The Courtroom Battle
Back in Liverpool, investor William Gregson was dissatisfied with the profit on his investment. He submitted an insurance claim for £30 per lost slave—a considerable sum in today's money. The insurers declined to pay. In March 1783, Gregson took them to court and won a trial by jury, with his lawyers claiming that throwing the enslaved people overboard had been “necessary.”
The Spark for Abolition
According to Kara, “there is a direct line of causality between the public exposure of the Zorg murders and the first movement to abolish slavery in England.” Merely twelve days after the trial, an anonymous letter appeared in a widely read English newspaper. The author, who claimed to have been present the court proceedings, made a powerful case against slavery, citing the Zorg case as a key illustration of its inherent evil. Olaudah Equiano read the letter and brought it to the activist Granville Sharp, who filed a motion for a new trial.
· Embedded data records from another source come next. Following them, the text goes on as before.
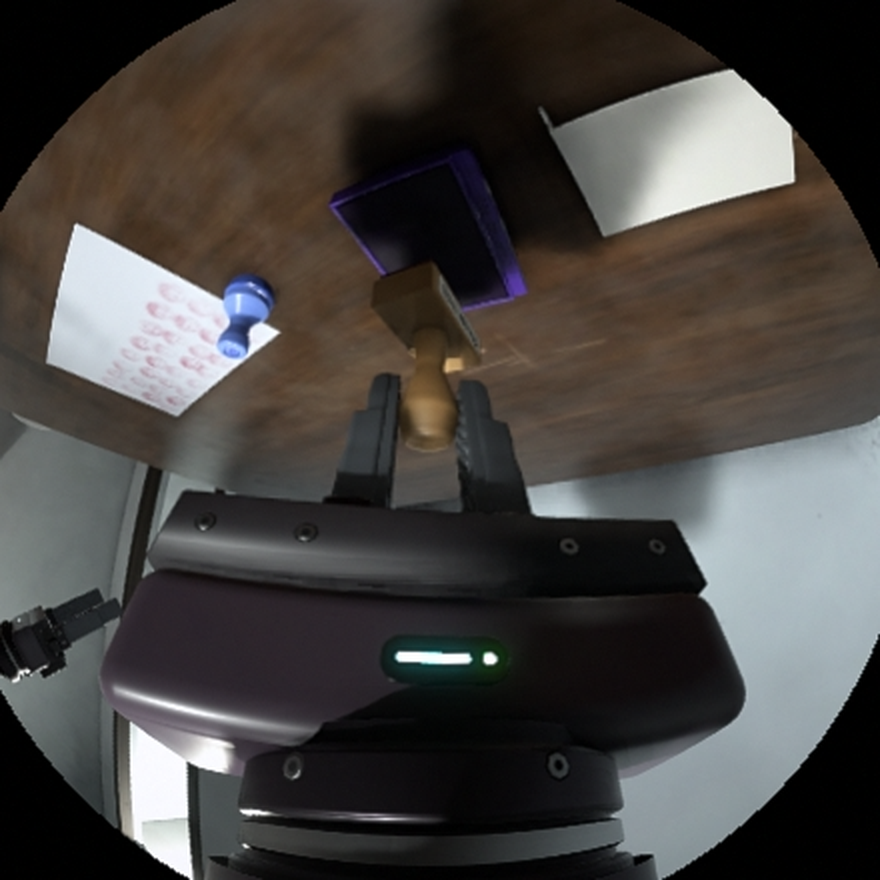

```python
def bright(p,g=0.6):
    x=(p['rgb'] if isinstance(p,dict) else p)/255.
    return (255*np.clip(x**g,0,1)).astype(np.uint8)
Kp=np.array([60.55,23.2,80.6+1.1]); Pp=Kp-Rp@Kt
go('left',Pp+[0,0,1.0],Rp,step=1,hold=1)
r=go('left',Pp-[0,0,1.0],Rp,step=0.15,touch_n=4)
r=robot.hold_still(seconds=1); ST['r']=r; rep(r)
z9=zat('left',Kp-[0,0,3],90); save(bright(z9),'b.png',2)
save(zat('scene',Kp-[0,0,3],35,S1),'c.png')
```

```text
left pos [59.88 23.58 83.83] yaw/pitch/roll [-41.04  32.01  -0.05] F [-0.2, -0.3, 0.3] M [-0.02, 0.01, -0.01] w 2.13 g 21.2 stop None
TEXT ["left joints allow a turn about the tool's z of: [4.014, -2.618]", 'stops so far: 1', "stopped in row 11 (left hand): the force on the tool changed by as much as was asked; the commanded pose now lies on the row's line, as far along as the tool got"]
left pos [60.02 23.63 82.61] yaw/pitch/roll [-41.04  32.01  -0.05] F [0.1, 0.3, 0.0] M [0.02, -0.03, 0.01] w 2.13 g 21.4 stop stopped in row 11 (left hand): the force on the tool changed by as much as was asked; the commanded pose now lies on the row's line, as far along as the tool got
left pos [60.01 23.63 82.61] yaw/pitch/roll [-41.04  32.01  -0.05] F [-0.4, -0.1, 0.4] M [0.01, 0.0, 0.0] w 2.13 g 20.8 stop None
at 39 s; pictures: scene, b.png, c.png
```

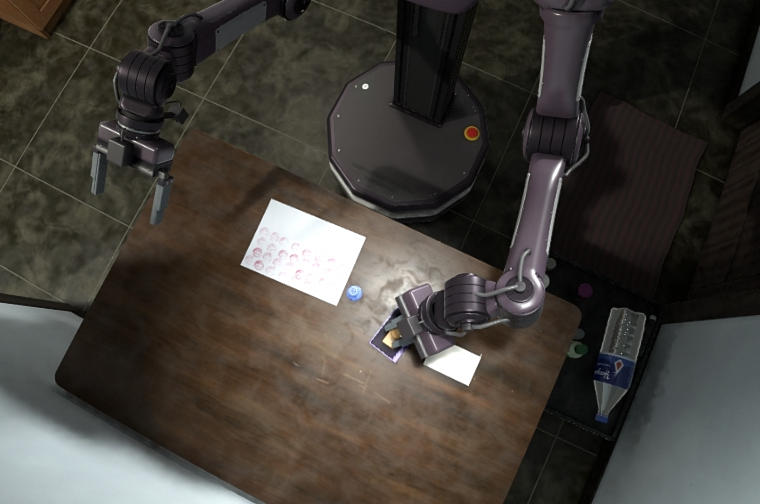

At the subsequent hearing, the events on the Zorg were examined in forensic detail, exactly what the abolitionists had hoped for.
The Road to 1807
In the spring of 1787, the initial group of the Society for Effecting the Abolition of the Slave Trade first met. Over the following years, they petitioned, orated, organized campaigns, and gathered evidence on the realities of the slave trade. “Their efforts,” Kara writes, “would lay a blueprint for the pursuit of social justice.” After years of struggles, the Act for the Abolition of the Slave Trade was finally passed in 1807.
A Lasting Legacy
The question of who or what should be credited for abolition is contentious. The Zorg's legacy, however, is powerfully evident in J.M.W. Turner's famous painting, The Slave Ship, which was inspired by the events of 1781. While slavery has been near-universal in human history, its abolition following a sustained mass campaign was historic, serving as an affirmation to the power of persistent activism, the pen, and unwavering determination.
The Author's Approach
In contrast to his other work—such as the acclaimed Cobalt Red—Kara has had to address certain lacunae in the historical record. Consequently, speculative passages contrast with rigorously researched accounts, giving the book a slightly chimeric feel. A blend of narrative suspense and part historical analysis, The Zorg nevertheless manages to shedding light on one of history's most horrific episodes, using compelling prose and meticulous research to assemble a portrait that haunts the reader well after the final page.